Domingo, 17 de diciembre de 2017

A su eminencia Sebastián

Desde la descreencia, pero con agradecido afecto personal de quien tiene espejo moral donde mirarse y hermano espiritual cercano a la bondad, amor y generosidad, presentó sus memorias el pasado jueves en el Aula Magna de la Universidad Pontificia, el cardenal Fernando Sebastián, testimonio de fe cristiana y compromiso evangélico, que nos honra a quienes seguimos creyendo en valores eternos compartidos por la religiosidad laica que guía las acciones.

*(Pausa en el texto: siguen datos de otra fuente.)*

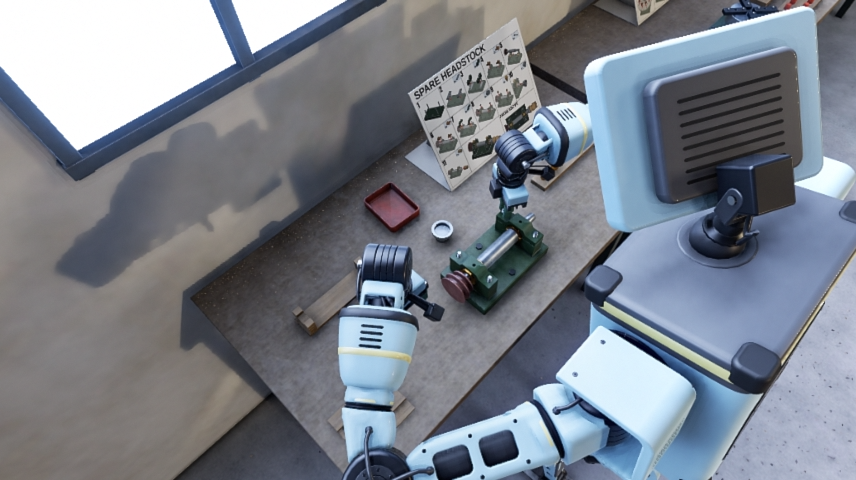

Vaya esta página con lagunas en la memoria olvidando las negras palabras del cardenal hacia los gays y lesbianas, así como sus elogios a Falange Española y Alternativa Española, porque solo quiero recordar al teólogo comprometido con la democracia española en convulsos tiempos transitorios; evocar al dirigente obrero de la JOC y de la HOAC; al crítico con el franquismo y al promotor de la separación de la Iglesia de la Iglesia del Estado, tras un maridaje de cuarenta años.

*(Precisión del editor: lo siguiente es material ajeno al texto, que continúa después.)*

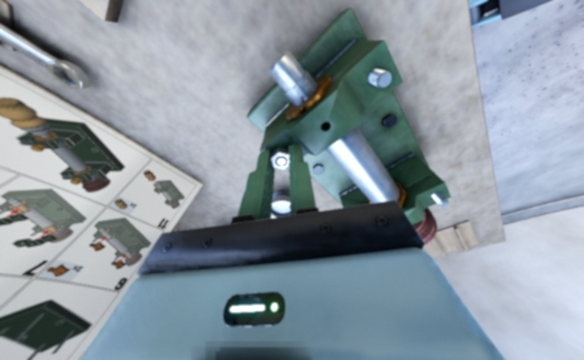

Opto por recordar la comprometida hermandad que Fernando mantuvo con mi querido Olegario, con Setién, con Alberdi, Belda, Velasco, Patino, Cebrián, Nasarre y tantos otros, a las respetuosas órdenes del cardenal Tarancón, en los inolvidables “consejillos” de las Benedictinas madrileñas.

Prefiero quedarme con el autor de la histórica homilía que pronunció el cardenal Tarancón en la misa de coronación de Juan Carlos en la iglesia de los Jerónimos, por ser pieza oratoria excepcional, merecedora de un espacio privilegiado en la moderna historia de España. Quédome, pues, con su afán por la reconciliación, la justicia y la paz, en una sociedad libre

Solo queda agradecer a Sebastián la humildad con que ostenta su sede, la templanza de sus palabras, la sabiduría del pensamiento, la bondad de sus gestos, la grandeza de su corazón, la transparencia de su verdad, y darle las gracias por su compromiso con la democracia en momentos muy difíciles de nuestra historia donde vesánicos gritos pedían el paredón para su querido Tarancón, mientras el piso de Atocha salpicaba de sangre inocente sus paredes.

Agradecerle al cardenal la generosidad por desnudar su alma en la plaza pública, con humilde descaro caritativo al servicio de quienes sigan creyendo que en la vida hay algo más que vanidades de porcelana, soberbia plastificada, solidaridad de escaparate, amor de media vuelta y prójimos maculados, interpretando patéticamente el penoso oficio de ser titiriteros de la moral.

Solo queda enviarle un abrazo de este amigo, que sin haberle convivido, -como le dijo el cardenal Francisco-Bergoglio-, lo conoce bien por sus escritos.